Figure 20. CPU usage on the DD system with the m5.xlarge instance type
The following figure shows the initial backup of generic application data with the m5.8xlarge instance type with 16TB license model. The initial backup is the most resource-intensive because the entire generic application data is transferred and protected on the DD system. The DD system CPU usage fell in all subsequent backups to a range between five to 10 percent. This change occurs because BoostFS processes only the unique data in each additional backup, freeing up CPU cycles for other operations.
These tests show that the backup process is CPU intensive and DDVE can benefit from a more powerful EC2 instance. Although the incremental backups did not require high CPU utilization, the reduction in backup time shows the effect of the more powerful instance choice.
Figure 21. CPU usage on the DD system with the m5.8xlarge instance type
The following figure shows that the average initial full backup network bandwidth is 300 Mbps with the m5.xlarge instance type with 16 TB license model. Because all the data had to be sent to the DD system, the entire generic application data was considered as unique data to be protected on the DD system. The subsequent full backup network bandwidth rises significantly (copying the PowerFlex volumes parallelly), by a range between 220 Mbps to 250 Mbps, because the generic application data was already protected and only the unique data had to be transferred.

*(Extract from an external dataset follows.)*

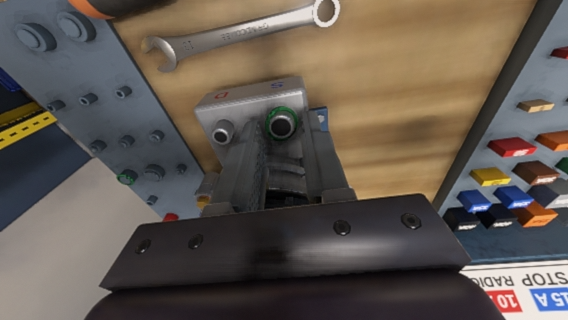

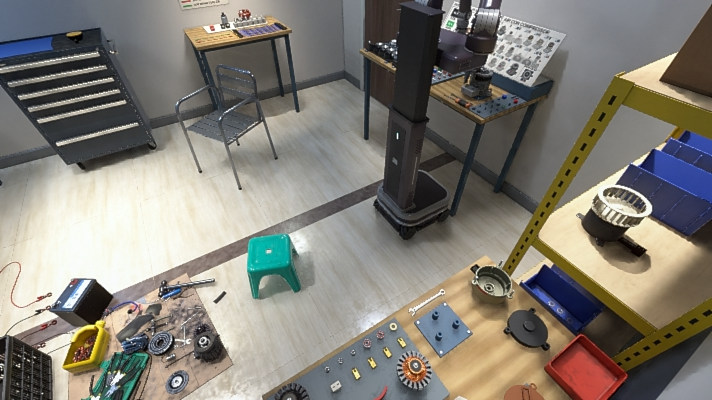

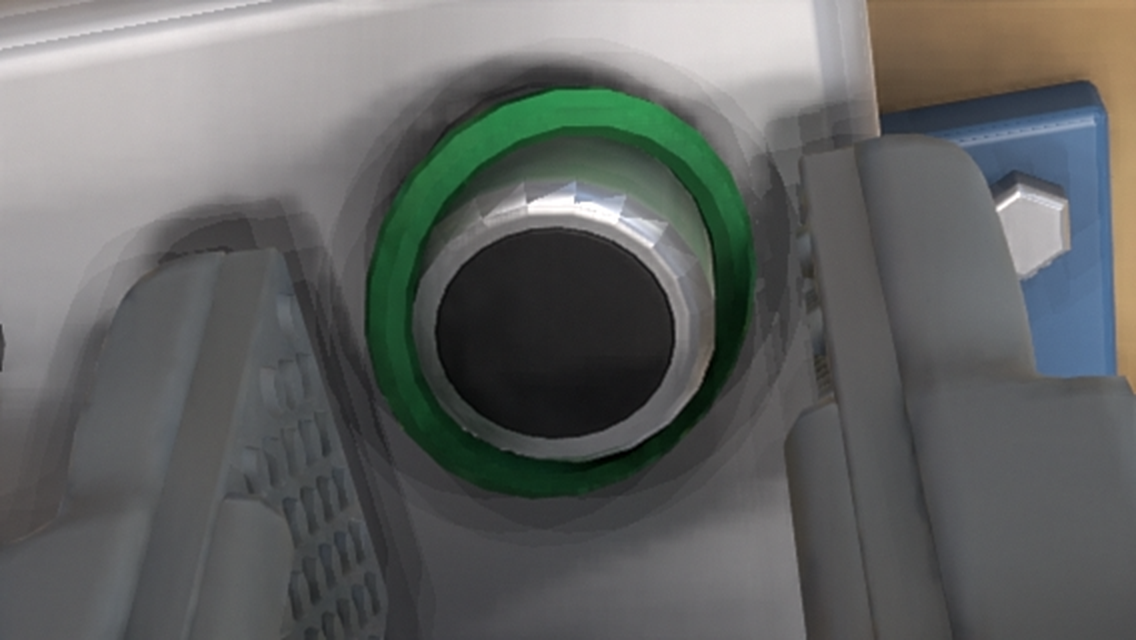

Figure 22. Network bandwidth on DD system using DD BoostFS with the m5.xlarge instance type
The following figure shows that the average initial full backup network bandwidth is 1700 Mbps with the m5.8xlarge instance type with 16 TB license model. Because all the data had to be sent to the DD system, the entire generic application data was considered as unique data to be protected on the DD system. The subsequent full backup network bandwidth rises significantly (copying the PowerFlex volumes parallelly), by a range between 2400 Mbps to 2500 Mbps, because the generic application data was already protected and only the unique data had to be transferred.

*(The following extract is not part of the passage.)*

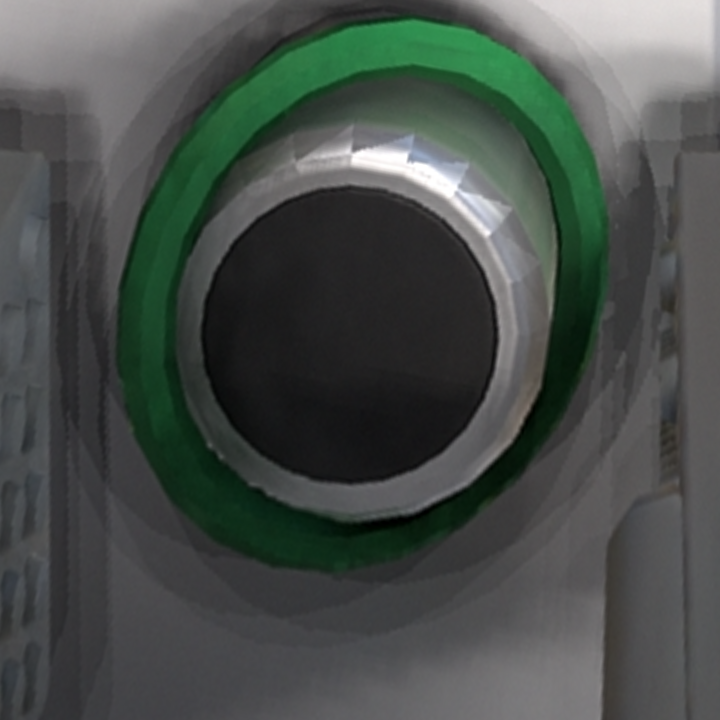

Figure 23. Network bandwidth on DD system using DD BoostFS with the m5.8xlarge instance type
The following figure shows that the initial size of data backup on the DD system is 3056 GB. After the data transfer to the DD system and generic application of deduplication and compression algorithms, physical storage consumption is reduced to 450 GB. The subsequent full backup of PowerFlex volumes’ data to the DD system, physical storage consumption is reduced to 65 GB. The amount was lower than the initial backup because deduplication became the dominant factor for the subsequent backups.

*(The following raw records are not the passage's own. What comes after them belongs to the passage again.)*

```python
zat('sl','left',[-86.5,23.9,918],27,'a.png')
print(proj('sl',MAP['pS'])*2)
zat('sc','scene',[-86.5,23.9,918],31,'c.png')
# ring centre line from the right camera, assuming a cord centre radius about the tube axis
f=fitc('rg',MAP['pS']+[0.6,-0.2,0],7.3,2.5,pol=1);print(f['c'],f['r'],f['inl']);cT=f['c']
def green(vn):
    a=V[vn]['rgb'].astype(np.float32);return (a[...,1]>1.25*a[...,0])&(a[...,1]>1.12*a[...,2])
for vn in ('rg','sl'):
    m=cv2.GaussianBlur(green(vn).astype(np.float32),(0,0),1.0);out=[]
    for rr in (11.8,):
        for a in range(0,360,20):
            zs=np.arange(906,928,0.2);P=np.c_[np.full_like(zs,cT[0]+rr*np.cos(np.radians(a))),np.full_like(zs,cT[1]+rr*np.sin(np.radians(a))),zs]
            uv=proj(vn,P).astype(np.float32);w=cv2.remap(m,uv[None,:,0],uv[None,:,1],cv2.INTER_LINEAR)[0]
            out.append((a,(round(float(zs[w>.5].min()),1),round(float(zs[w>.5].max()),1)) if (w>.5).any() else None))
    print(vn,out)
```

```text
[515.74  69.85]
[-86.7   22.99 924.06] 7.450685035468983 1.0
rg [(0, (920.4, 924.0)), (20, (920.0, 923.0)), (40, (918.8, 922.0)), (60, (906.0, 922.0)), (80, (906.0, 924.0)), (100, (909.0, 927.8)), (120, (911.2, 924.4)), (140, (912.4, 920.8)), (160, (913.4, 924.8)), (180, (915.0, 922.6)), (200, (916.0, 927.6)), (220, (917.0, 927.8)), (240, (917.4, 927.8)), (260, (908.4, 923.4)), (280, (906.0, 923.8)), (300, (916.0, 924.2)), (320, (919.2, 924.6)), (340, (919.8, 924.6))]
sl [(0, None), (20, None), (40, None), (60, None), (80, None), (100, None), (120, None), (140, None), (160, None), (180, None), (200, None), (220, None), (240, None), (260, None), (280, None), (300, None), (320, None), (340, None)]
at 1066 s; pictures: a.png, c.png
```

Figure 24. DD system pre-compression and post-compression values
The following figure shows that the initial backup consists of unique data and had the lowest total compression factor (6.8x). The subsequent backups were similar in the amount of unique data, and the compression factor increased accordingly. For the data reduction percentage, the initial backup had unique data and yielded the lowest reduction percentage. The subsequent backups were similar in the amount of unique data transferred and their reduction percentage increases accordingly.